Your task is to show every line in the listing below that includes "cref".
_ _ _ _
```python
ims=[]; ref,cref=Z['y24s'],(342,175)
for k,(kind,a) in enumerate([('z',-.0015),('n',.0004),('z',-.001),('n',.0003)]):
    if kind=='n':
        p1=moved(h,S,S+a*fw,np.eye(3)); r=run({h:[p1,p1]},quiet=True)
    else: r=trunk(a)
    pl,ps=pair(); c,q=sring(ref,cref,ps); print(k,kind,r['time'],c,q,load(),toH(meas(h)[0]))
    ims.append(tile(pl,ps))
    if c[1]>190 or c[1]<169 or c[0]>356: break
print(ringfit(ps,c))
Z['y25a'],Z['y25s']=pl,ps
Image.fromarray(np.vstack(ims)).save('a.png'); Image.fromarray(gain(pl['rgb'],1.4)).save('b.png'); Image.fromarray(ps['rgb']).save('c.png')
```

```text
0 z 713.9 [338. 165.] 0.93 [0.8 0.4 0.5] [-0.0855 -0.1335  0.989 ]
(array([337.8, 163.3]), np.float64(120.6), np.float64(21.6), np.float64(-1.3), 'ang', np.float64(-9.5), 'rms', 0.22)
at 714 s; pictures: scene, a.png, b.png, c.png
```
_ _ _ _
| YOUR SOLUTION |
ims=[]; ref,cref=Z['y24s'],(342,175)
    pl,ps=pair(); c,q=sring(ref,cref,ps); print(k,kind,r['time'],c,q,load(),toH(meas(h)[0]))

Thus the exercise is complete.